Robots vs humans and the rise of the network individual
The public sector needs to embrace a key change: commit to designing services with citizens and the way in which they live their lives today.
Marshall McLuhan is attributed with saying that ‘we shape our tools and thereafter our tools shape us’. Never has this been truer than in a digital age where the potential diffusion effect of technology can drive rapid and viral shifts in behaviour. Amazon has transformed retail, Facebook has destroyed the traditional media model and the banks are slowly but surely training us to do their job for them.
But change like this is not sweeping through the public sector. Why not?
Public services may be teetering on the edge of major change without knowing which way to fall, but how many times can we claim that business as usual is not sustainable and then continue to do what we have always done?
Gazing down the barrel of austerity it’s easy to end up focusing solely on financial sustainability – with the hope that you can achieve this with minimal harm.
In a commercial world, designing for something new is less of a challenge. Consumers change behaviour and businesses follow those – or in the case of rare businesses like Apple (with a visionary leader) – shape them. There is no responsibility to look after customers who don't want to shift with the businesses as long as new customers are replacing them. The private sector will 'pivot' – change strategic direction towards new opportunities – when the evidence shows them that their commercial success depends on it. The larger the business, the more difficult this is, but the commercial imperative provides great impetus to this change.
But there is one pivot which is obvious and which public services can and should embrace right now – commit to designing services with citizens and the way in which they live their lives today.
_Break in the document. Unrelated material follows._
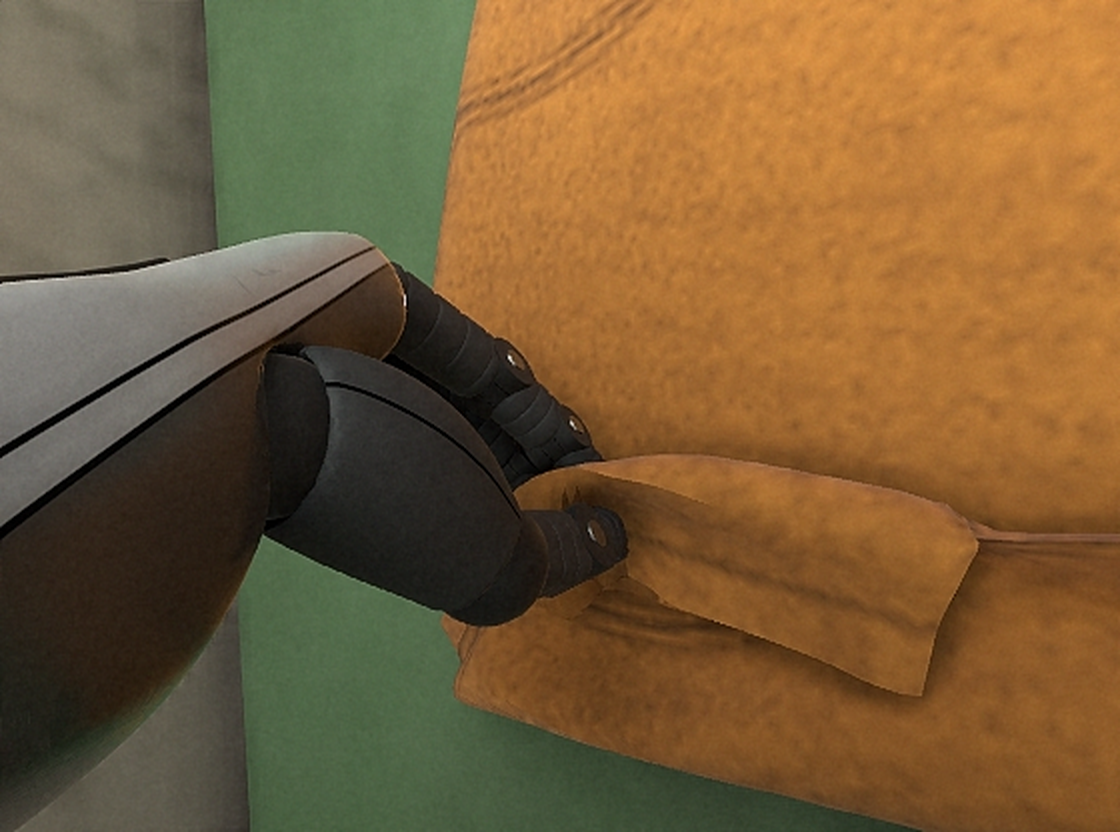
The age of the networked individual
We have talked about redesigning services around the citizen from the point of view of austerity, but few people have taken the plunge. User-centred design is starting to come to the fore – GDS has been prominent in championing this approach, and the recent Wachter report on 'making IT work' for health cited user-centred design as one of the key recommendations.
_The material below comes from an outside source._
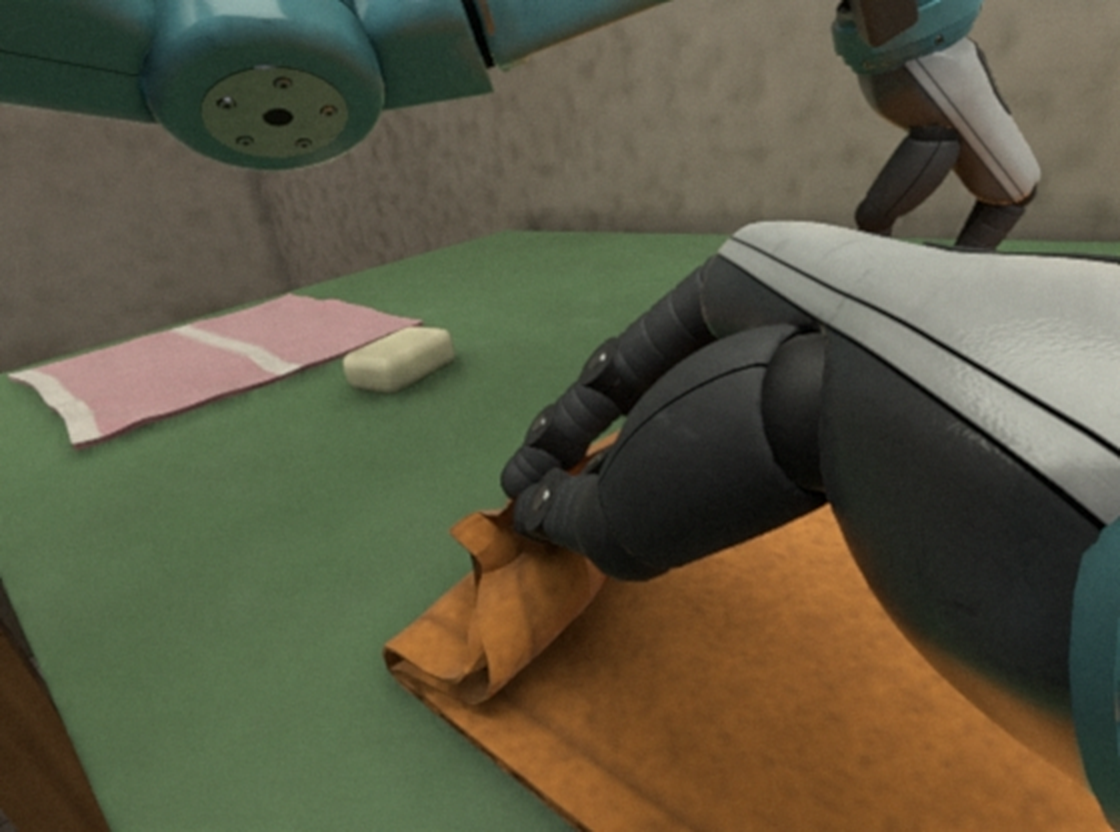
And it does save money - Southampton City Council is currently in the middle of a large-scale digital programme that is on track to deliver significant savings.
But designing around the citizen is not enough. We need to design for the citizen to empower them if we want to shift the dial around the demand management and behaviour changes needed to make public services sustainable and relevant in the 21st century. It's the right thing to do not just because it saves money, but it reflects how the 21st century networked citizen wants to live their lives.
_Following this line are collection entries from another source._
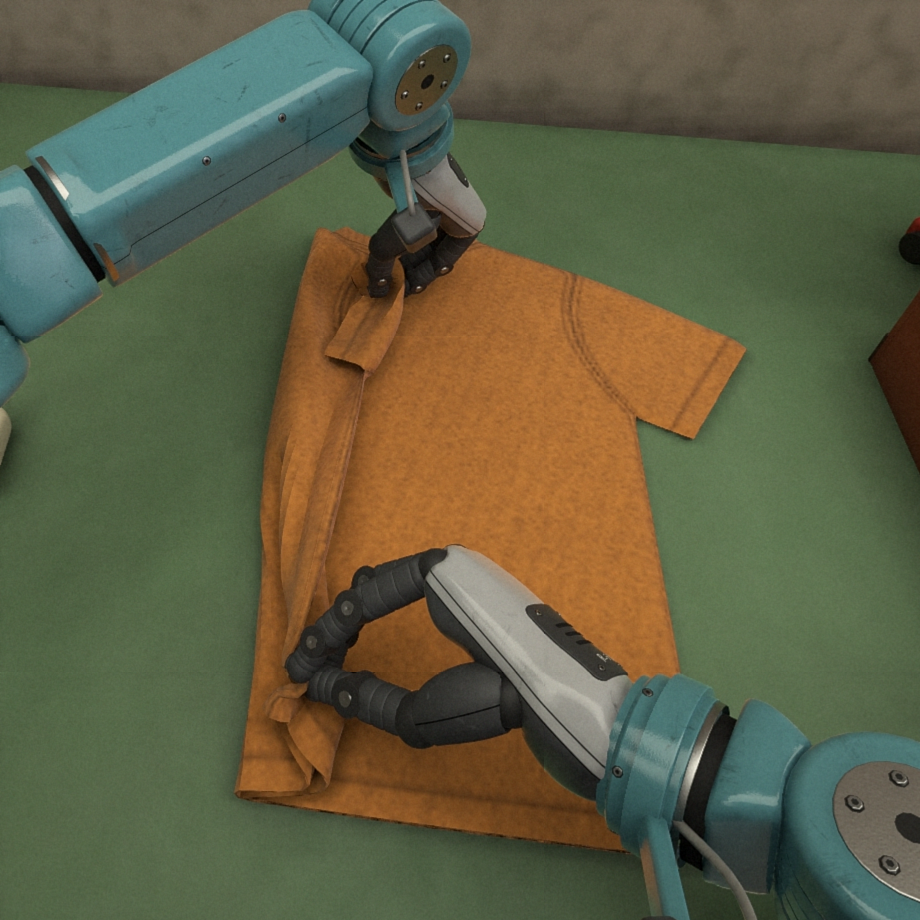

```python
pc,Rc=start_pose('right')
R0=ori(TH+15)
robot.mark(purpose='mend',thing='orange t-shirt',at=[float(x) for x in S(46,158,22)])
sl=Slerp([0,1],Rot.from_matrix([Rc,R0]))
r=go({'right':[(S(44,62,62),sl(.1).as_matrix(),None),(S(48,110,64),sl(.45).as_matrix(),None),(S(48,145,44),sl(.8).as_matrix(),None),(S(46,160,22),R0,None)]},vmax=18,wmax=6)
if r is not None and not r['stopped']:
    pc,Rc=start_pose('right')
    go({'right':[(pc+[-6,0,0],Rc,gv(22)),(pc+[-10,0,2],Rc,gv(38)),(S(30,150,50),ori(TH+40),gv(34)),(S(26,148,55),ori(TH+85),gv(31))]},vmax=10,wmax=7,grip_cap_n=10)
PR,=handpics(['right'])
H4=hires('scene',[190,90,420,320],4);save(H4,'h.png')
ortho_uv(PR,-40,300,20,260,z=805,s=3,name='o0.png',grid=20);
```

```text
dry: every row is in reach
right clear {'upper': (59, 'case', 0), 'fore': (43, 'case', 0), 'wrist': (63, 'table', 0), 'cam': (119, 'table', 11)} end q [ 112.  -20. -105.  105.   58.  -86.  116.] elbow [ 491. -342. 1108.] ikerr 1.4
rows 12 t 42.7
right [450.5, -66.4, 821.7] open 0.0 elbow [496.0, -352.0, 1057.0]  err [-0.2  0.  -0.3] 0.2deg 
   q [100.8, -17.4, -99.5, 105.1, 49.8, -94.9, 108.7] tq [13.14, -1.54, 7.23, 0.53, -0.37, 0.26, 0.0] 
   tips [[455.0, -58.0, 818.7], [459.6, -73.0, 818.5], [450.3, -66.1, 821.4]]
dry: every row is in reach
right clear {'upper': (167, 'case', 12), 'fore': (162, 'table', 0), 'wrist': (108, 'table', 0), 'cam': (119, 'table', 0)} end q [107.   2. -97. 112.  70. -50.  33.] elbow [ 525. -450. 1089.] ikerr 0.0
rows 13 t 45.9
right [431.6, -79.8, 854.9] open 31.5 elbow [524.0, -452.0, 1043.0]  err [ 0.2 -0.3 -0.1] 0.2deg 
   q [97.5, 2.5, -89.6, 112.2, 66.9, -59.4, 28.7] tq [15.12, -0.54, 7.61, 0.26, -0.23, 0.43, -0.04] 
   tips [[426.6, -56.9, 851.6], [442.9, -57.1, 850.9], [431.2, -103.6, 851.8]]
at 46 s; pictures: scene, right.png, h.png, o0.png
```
In the background, at least as far as technologists are concerned, the discussion in many fields has been converging on the idea of redesigning public services around the citizen in different ways.
Social care has been developing views on strength-based practice, community development teams are embracing asset-based working and the shift to considering the co-production of health with patients has become mainstream. User-centred design can accelerate all and any of these methods.
The missing component to this citizen-centric approach is participation – and, as Brexit and recent events have shown us, it is also the need to show people that the changes that they are seeing in society are inclusive and relevant to them. Questions of digital divide are acute, but we have to move past the idea that digital exclusion is a matter of access – it is even more essential that we provide digital literacy and not just well trained customers who can fill out forms.
It is not a coincidence that we are seeing convergence of methods in different fields towards person-centred thinking – the 21st century is going to be the age of the networked individual.
Arguably health and social care integration will be the first domain where this adoption of citizen centred thinking can and should be fully embraced. The creation of new platforms such as ChooseCare, an online portal developed in partnership with a local authority, providers and people who use care services is a great example. The platform puts people who need care in control of the services they use and clearly demonstrates what can be done if we design from the point of view of the citizen and connect this back to the organisation. 21st century tools are designed to empower the individual.
Humans vs robots
But where do the robots come into all of this? We are about to see the rippling effects of automation tools and technology shifting to mainstream adoption and this will present us, as technologists, with some choices about what we want to automate and what we want to preserve as human interaction and activity. Adopting a citizen-centred approach across multiple disciplines will help shape and inform these decisions, as well as get us better prepared for the next wave of disruptive change which will continue to amplify the centrality of the networked individual.
With any pivot, the question is, ‘who will invest in the disruption that will bring these ideas to life?’. We are already investing in citizen-centred approaches – we are just choosing to do it in a scattergun way in different parts of the organisation and in different disciplines. If we want to accelerate change, how about joining these together?